Oleh Agung Yulianto Wibowo

BUNG
Tomo berteriak "Allahu Akbar" di hadapan ribuan arek-arek Suroboyo. Ketika ia berteriak, kamera diarahkan mendekati wajah pejuang kemerdekaan itu. Dengan bersemangat, para pejuang itu kemudian berperang menghadapi penjajahan di atas bumi Surabaya. Mereka menghadang mesin perang penjajah.

Suara-suara dentuman senjata saling bersahutan. Seorang prajurit penjajah terkena ledakan, dan tersungkur ke tanah. Badannya penuh luka. Namun, dia selamat. Seorang bocah pribumi menggotong tubuh penjajah itu ke tempat yang lebih aman. "Ini bukan soal perang. Ini tentang kemanusiaan, kehormatan, dan kebebasan."

Kisah itu tentang perjuangan kemerdekaan Indonesia, khususnya di Surabaya, pascabom atom di Jepang. Selain itu juga serangan pasukan gabungan sekutu ke Jerman melalui Normandia.

Narasi pendek film kartun dua dimensi ini dipamerkan Prof Dr M Suyanto. Direktur Sekolah Tinggi Manajemen Informatika dan Komputer (STMIK) Amikom Yogyakarta ini menjadi pembuat naskah cerita dalam film kartun berjudul The Battle of Surabaya ini. Ini film dua dimensi pertama buatan Indonesia, yang juga dipasarkan di dalam negeri.

Dengan dua layar besar, cuplikan film kartun itu ditayangkan di acara talk show Menjadikan Industri Konten Lokal Sebagai Tuan Rumah di Negeri Sendiri, pada Industry Creative Festival (Incefest) 2012 di Hotel Ciumbuleuit, Bandung, Kamis (5/7).

Pria kelahiran 20 Februari 1960 ini mengatakan, saat ini dia dibantu Aryanto Yuniawan sebagai sinematografinya. Selain itu juga tiga kru lainnya. Proses awal ini baru digarap lima orang, dan rencananya mulai diluncurkan serentak di seluruh wilayah di Indonesia pada awal tahun depan.

"Ini baru proses. Kami bikin proses awalnya enam bulan. Rencananya, tahun depan diluncurkan dan kami bekerja sama dengan Kompas Gramedia. Juga akan diedarkan oleh Kompas Gramedia. Ini film pertama dua dimensi kartun di Indonesia. Biayanya sekarang tidak sampai Rp 1 miliar," ujar suami Anisa Aini ini kepada Tribun.

Suyanto mengenal dan menguasai betul proses pembuatan film rasa Hollywood. Film kartun The Battle of Surabaya ini merupakan cerita Indonesia dengan teknologi kiblat film dunia tersebut. Apalagi teknik pengambilan gambar, untuk memainkan perasaan penontonnya. Ada rasa haru, takut, dan senang.
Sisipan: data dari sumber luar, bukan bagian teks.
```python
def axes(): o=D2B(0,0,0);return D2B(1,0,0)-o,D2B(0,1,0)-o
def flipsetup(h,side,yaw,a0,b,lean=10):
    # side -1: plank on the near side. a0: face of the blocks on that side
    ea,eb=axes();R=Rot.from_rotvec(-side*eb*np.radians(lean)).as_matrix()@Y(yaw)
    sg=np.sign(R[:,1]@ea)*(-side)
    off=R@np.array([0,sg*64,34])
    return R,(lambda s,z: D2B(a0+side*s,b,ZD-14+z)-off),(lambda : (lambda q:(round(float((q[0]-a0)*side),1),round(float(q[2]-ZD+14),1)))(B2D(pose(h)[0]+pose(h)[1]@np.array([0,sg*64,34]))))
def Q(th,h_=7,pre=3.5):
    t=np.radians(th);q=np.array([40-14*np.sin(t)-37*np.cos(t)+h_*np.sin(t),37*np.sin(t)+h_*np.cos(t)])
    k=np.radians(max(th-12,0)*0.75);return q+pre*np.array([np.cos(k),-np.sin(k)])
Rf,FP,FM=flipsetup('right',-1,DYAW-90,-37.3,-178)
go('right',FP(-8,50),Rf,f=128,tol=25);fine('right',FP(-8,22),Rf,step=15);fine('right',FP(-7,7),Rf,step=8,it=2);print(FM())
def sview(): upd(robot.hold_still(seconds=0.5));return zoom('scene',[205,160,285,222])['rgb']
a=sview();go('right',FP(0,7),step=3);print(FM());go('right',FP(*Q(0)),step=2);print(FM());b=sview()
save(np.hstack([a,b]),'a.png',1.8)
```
Pengajar mata kuliah Elektronik Bisnis ini mengaku mendapatkan banyak bocoran teknologi film-film Hollywood dari Jepang. Khususnya proses pengambilan gambar, yang bisa mengajak penonton laiknya ikut terlibat dalam sebuah film. "Kuncinya move atau terus bergerak. Kamera tidak akan diam, terutama pada saat momen tertentu," ujarnya.

Para hadirin pun terpana, melihat presentasi tentang beberapa teknik pembuatan film ala Hollywood. Apalagi disandingkan dengan contoh-contoh film, yang memainkan pengambilan gambar untuk menyatukan penonton dan lakon yang ada di film.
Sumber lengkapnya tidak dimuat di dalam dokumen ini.